All at once, without warning, the swirling mist intensified into a white-out fog. Alarmed, I froze in mid-step and called to the others to stop …even in dream I remember noting how flat and muffled my voice sounded. And then, like the clouds of moisture-laden air that wander amidst the deep gorges of Sohra and Pynursla, the dense fog magically thinned into great billowing columns that parted like pearly curtains and evaporated into blue nothingness, and I found myself bathed in brilliant sunshine, and that’s when I realized two things:

One: I was no longer with my group in Mehrauli but standing alone, utterly alone on a vast, treeless sweeping slope strewn with scree, surrounded by incredibly tall snow-streaked mountains;

Two: I knew for sure I had never stood on that slope or ever seen those mountains in my life, yet I knew I had been there before, experienced that experience before…just as I knew exactly and fully what I would think and see and  hear and smell and taste and feel at the very next moment and at every moment from then onward, for ever and ever…
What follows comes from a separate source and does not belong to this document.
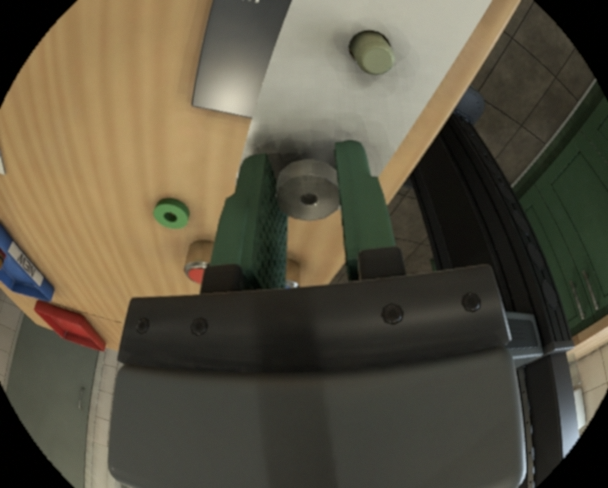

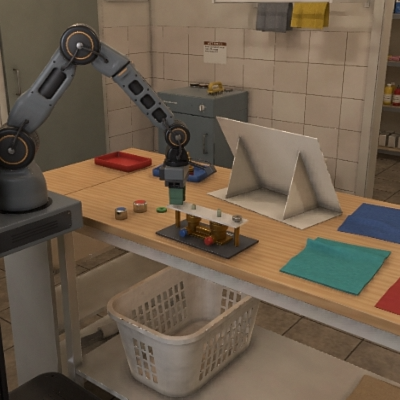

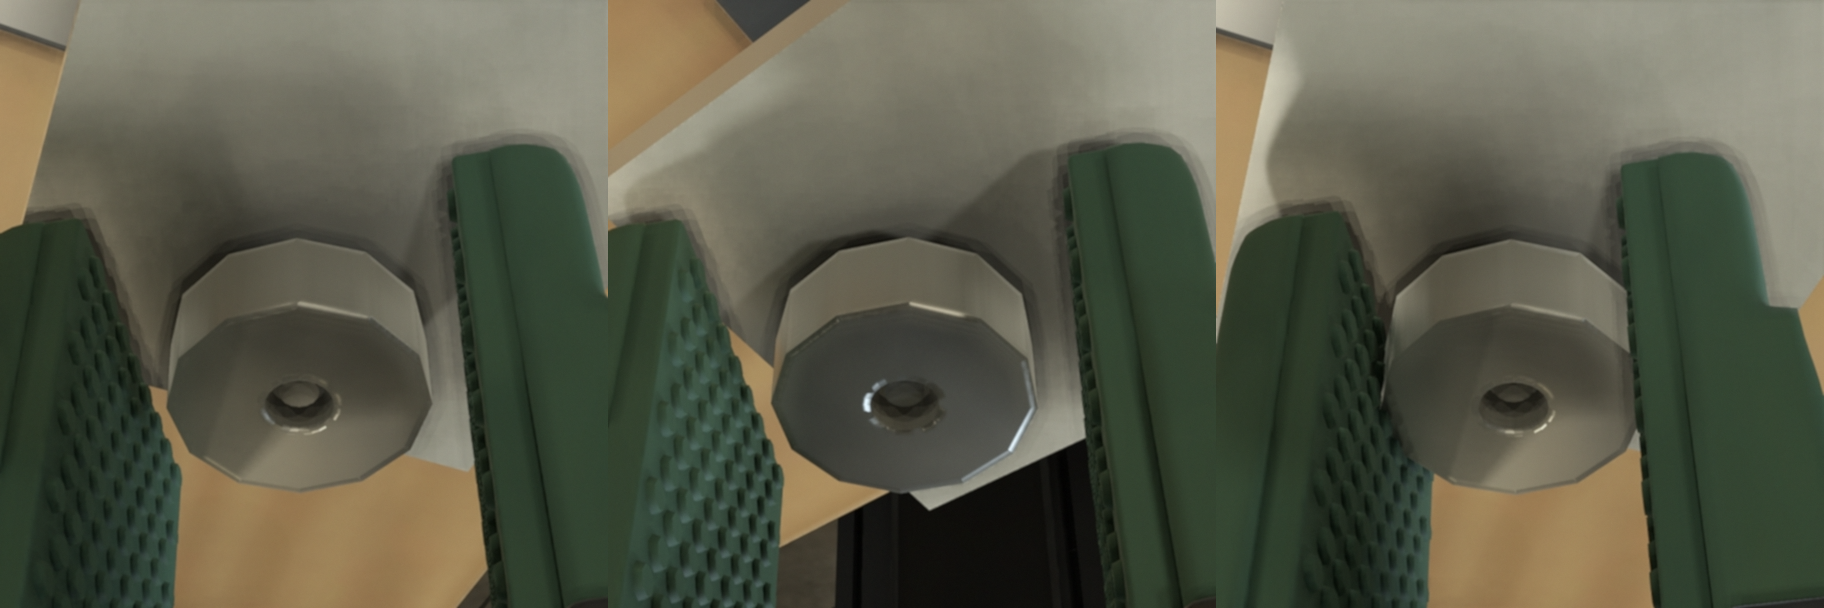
…And that’s when, even as I clutched on to that timeless déjà vu, it slipped away and vanished with the growing awareness that I must be in the coils of dream, because there was no way in which I, a heritage walk mentor, could have transported myself from Mehrauli in south Delhi to what appeared to be a steep mountain-side amidst the high Himalayas…leave alone experience déjà vu in that desolate place. And with that awareness that I was dreaming came a tidal wave of terror that I might awaken to find myself not the historian/heritage walk mentor that I actually was, but as someone else…perhaps even as a decrepit old writer lying in bed in east Delhi. And at that thought a great abyss of dread opened up deep within my mind as the tidal wave tossed and turned me hither and thither and eventually flung me, battered and bruised, on to the shores of consciousness where I lay trembling, awake at last.
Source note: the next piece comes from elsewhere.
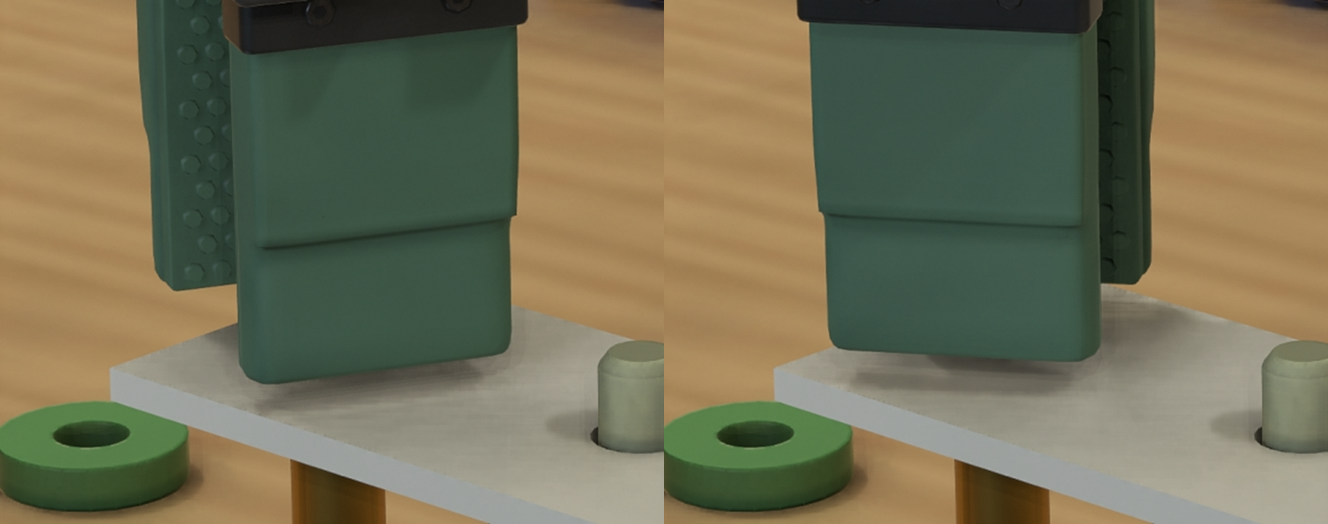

How could I possibly have dreamed such a dream, in which I was not only someone else but had actually experienced déjà vu as that someone else?

I have no answers; only questions, that sound so demented I am almost too scared to voice them.

Yet I must.

Have the global clouds of angst and anxiety, spawned by Covid-19, finally overcome my cerebral defences? Do they now wait, like monsoon clouds in their brooding and silent enormity, to pour forth their giga-tonnes of fluid insanity and wash away what remains of my cognition in a raging neural flood?  
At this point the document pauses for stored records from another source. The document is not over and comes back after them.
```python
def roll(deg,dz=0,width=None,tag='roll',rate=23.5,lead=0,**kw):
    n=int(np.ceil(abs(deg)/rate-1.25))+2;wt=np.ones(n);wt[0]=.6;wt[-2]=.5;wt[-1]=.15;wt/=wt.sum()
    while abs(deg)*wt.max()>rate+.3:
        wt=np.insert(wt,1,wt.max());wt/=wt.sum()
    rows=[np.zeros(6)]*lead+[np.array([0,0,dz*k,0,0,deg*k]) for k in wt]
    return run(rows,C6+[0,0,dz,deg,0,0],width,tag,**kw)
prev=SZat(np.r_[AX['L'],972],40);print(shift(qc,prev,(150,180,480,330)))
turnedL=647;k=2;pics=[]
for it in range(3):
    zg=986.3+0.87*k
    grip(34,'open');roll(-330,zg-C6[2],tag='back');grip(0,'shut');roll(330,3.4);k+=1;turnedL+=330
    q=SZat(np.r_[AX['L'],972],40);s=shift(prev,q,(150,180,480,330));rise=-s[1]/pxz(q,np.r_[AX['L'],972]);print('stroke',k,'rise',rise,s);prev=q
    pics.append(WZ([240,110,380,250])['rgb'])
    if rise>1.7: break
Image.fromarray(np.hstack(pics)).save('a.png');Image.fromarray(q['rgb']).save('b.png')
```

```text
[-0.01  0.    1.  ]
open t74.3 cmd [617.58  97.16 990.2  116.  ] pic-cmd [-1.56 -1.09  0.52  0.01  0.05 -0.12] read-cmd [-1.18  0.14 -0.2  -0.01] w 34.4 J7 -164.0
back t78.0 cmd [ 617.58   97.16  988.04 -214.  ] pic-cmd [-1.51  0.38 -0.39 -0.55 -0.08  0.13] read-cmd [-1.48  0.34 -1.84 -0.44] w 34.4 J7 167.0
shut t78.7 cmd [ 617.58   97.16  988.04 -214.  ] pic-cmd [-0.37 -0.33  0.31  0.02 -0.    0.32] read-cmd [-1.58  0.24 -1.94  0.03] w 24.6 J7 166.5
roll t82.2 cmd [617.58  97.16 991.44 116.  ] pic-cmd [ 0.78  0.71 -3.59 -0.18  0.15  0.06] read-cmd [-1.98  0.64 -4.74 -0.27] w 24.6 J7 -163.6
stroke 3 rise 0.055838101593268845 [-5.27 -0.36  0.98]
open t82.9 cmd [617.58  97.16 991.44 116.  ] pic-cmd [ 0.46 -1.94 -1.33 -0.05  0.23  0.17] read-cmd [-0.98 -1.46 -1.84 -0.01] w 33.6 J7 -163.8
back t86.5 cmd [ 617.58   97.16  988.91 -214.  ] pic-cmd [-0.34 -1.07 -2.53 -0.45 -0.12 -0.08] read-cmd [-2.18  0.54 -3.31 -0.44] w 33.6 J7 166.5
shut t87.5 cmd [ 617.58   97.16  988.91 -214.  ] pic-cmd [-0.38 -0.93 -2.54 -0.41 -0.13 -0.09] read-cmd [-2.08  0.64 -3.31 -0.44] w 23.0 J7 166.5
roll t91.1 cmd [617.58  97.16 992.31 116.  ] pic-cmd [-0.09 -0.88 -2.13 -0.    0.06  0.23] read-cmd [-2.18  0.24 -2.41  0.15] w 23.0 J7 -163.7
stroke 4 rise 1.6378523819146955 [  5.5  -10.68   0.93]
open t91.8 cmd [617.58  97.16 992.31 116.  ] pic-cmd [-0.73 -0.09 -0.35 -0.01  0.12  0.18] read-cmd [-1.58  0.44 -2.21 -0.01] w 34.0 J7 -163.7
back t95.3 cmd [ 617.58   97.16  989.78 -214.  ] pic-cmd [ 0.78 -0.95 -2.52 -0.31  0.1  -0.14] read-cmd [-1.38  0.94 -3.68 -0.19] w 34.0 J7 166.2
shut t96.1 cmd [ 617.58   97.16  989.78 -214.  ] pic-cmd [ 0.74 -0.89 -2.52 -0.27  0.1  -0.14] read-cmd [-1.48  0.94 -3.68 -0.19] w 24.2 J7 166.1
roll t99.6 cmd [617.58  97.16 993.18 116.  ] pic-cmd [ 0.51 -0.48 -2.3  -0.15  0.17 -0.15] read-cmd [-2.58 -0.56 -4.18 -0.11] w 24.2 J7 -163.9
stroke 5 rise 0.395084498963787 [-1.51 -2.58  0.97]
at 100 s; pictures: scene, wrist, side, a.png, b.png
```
Have I waded for too long in the limpid pool of Mann Ki Baat, to now be flushed away and drowned in the foaming toilet of Monsoon ki Bath? 

Have I finally achieved the position grimly foretold for me by my class 2 teacher, and become quietly yet indubitably insane?

In the sacred name of Bakasura the Ravenous, will I ever be able to escape from this realm of Guiche into which I have wandered wonderingly and now wonder wanderingly?

These and other troubled musings kept me tossing and turning till dawn; whereupon, after a few cups of healing tannin and caffeine solutions, I went up to the terrace and put a load of clothes to wash.  Watching the sheets and pillow cases tossing and turning in the washing machine just as I had tossed and turned half the night, I began to feel better. Slowly but surely, that familiar old timeless and rather pleasant blur of being returned to soothe my frayed neurons, dendrons and rhododendrons. The washing machine hummed contentedly; the birds chirped happily as they hunted bugs in the foliage; a squirrel streaked across the tiles, sat on its haunches a few feet away, chirruped a series of questions and stared at me through shrewd eyes, waiting for a response.  I stared back at it, wondering why its accent seemed so familiar…but the moment passed, as did the squirrel.

My questions may have no answers; I realize that now, as I write these words.  

Indeed, my answers may have no questions.

Yet I find some blurry comfort in the immortal lyrics of that great and little-known Tamil bard of yore, Konal Kuttilingam (c. 644–596 BCE) whose octrain ‘Ode to Calavai-Pen‘ was translated and soulfully rendered by Irish blues singer Anne O’Nimus at the New Orleans Jazz Festival, 1963 shortly before her tragic demise due to an accidental overdose of pandemonium nitrate.

Wash’d like a garment might thou feel, O beloved, in this Kaveri of Life

Beaten and scrubb’d by Great Calavai-Pen* on Her adamant stone

Yet despair not! Only by this Bath of Anguish, this Path of Strife

May’st thou for many Muttal-Thanams@ of the Past atone

Be joyful, then, as She cleanses thee, wrings thee

Spreads thee to dry: do not moan and groan

Behold! the Vapours of Illusion leave thee, pure and free

To ask: “Dog without bone, or bone without dog…who is more alone?

[(Tamil) *Calavai-Pen = washerwoman; @Muttal-Thanam = idiocies; boo-boos. Translation by the late lamented & lamentable Periachandu Dorai II of Mayiladuthurai (1946 – 1997)]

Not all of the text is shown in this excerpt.